Saat ini jam 12.34 malam dan suasana benar benar hening. Nerissa tiba tiba terbangun di suatu tempat yang bahkan tak kenali. Ia melihat ke sekeliling. Semuanya gelap. Ia mencoba untuk berteriak namun tak ada yang mendengarkan dan sepertinya benar benar tidak ada orang disana kecuali dirinya. Ia tidak diikat atau dilakban mulutnya, hanya dibiarkan begitu saja di ruangan kecil tanpa ada hal lain selain segelas air putih dan satu bungkus biskuit.

Nerissa yang merasa benar benar ketakutan hanya duduk sambil menangis, sesekali ia menendang pintu yang ada di ruangan tersebut. Ia menangis sangat kencang. Sebenarnya ia tidak terluka sama sekali, bahkan tidak ada bekas sama sekali di tubuhnya. Ia baik baik saja, namun ia sekarang terkunci di sebuah ruangan yang ia bahkan tidak tahu ada dimana. Ia mencoba mencari ponselnya, namun tentu saja tidak ada.

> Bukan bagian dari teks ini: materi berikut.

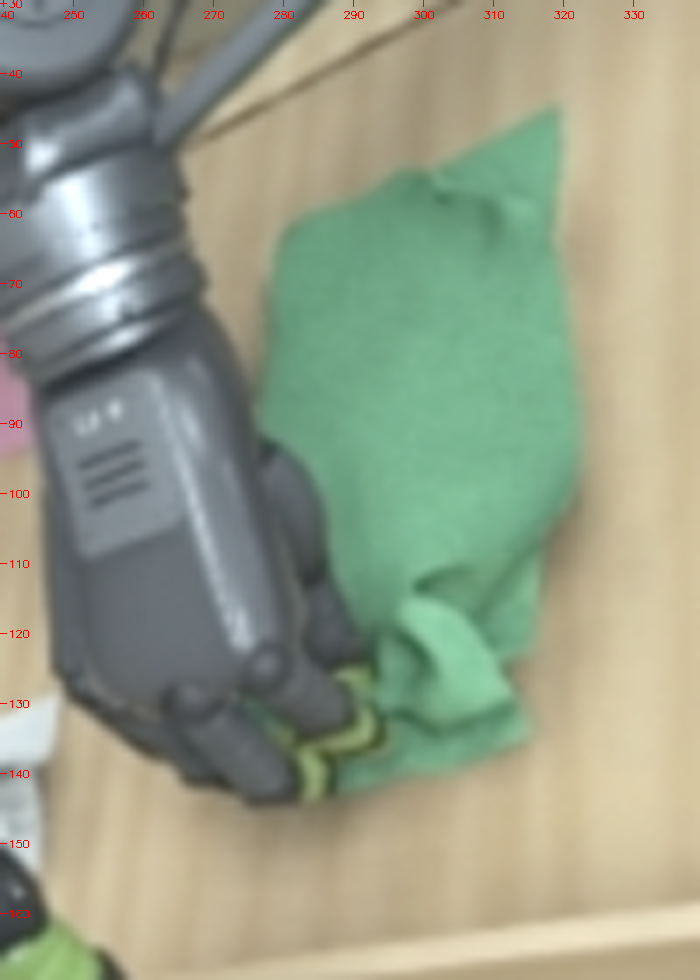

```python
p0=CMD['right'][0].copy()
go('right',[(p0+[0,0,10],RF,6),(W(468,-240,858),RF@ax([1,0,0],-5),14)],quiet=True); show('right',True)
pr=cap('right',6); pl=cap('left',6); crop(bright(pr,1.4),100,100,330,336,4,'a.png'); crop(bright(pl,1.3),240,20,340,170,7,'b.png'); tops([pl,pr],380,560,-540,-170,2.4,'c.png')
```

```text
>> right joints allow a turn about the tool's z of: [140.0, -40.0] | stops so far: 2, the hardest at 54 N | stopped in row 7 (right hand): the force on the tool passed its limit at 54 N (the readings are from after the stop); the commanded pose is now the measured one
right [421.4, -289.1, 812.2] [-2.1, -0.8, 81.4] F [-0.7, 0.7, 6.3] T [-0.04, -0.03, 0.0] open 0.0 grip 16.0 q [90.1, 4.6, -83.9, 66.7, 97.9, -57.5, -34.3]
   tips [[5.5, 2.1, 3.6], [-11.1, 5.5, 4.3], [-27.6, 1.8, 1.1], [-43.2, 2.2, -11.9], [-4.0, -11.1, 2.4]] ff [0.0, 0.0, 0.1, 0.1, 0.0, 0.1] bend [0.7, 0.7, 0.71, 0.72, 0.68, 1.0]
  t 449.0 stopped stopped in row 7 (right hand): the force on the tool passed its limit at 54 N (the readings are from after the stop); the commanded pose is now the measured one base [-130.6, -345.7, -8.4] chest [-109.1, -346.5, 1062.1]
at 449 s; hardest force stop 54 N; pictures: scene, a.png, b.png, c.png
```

Setelah ia menunggu beberapa lama, Nerissa mendengar ada suara hentakan kaki yang mendekati pintu. Nerissa yang mendengar itu mencoba untuk berdiri sejauh mungkin dari pintu. Saat pintu itu terbuka, seorang laki laki masuk dan sesaat menatap Nerissa dan makanan yang ada tepat di sebelahnya.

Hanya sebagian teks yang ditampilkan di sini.